Making Shims for Dynafit Bindings and Bellowed Boots

| August 20, 2008 | 11 Comments

Dynafit bindings and Scarpa F1 or F3 bellowed boots are a match made in heaven, yet officially you are not suppose to use them together.  Perish the thought!  The reasoning is that Dynafits rely on a fixed boot sole-length to work properly, and because the F1 & F3’s flex, the effective sole length changes, which in the worst case can disengage the heel prongs from the boot and send you for a faceplant.  Because of this, people have been placing shims on their skis to essentially keep the boot from over-flexing when it is in ski mode.  Scarpa makes shims for this, but they tend to be about 650% overkill.  All you really need is a tiny little puck.
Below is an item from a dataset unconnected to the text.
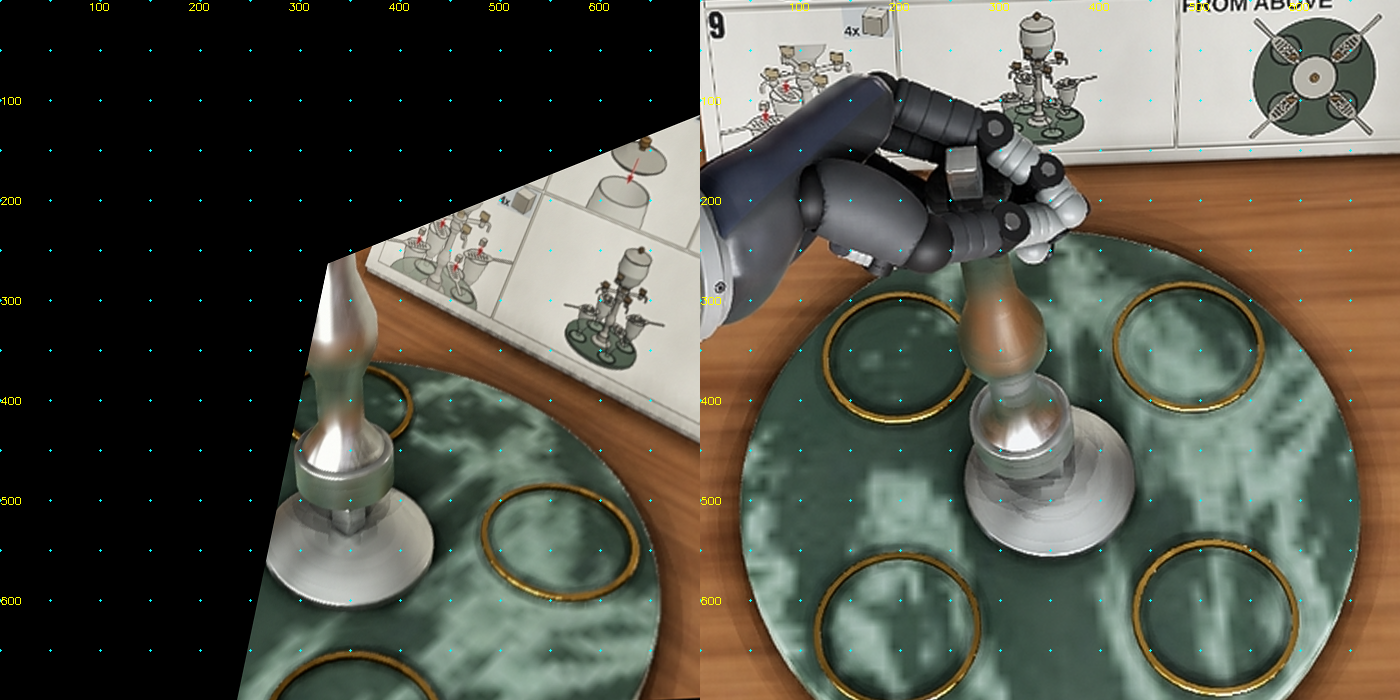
I’ve been making my own pucks for a while and have experimented with different designs before settling on the one shown below.  The pucks have to be screwed on to the ski – epoxy is not enough.  I got tired of moving pucks from ski to ski  (especially as my wife is the Emelda Marcos of Dynafit bindings), so once a year or so I’ll run off a batch of these shims and then use them or hand them out as Halloween treats.

The Tools of the Shim Trade:

The cutting board is roughly 3/4″ thick.  I use a 1″ hole saw, but anything close will do.  The counter sink is a nice option, but you can also do the same thing with a drill bit.  The screws are just basic wood screws.

Using the hole saw in a drill press or hand drill, drill through the cutting board.  Hole saws are made for cutting holes, but in this case, you are keeping the scrap, so they are more like “puck saws.”  The nice thing about using a hole/puck saw is that it creates a center-hole at the same time.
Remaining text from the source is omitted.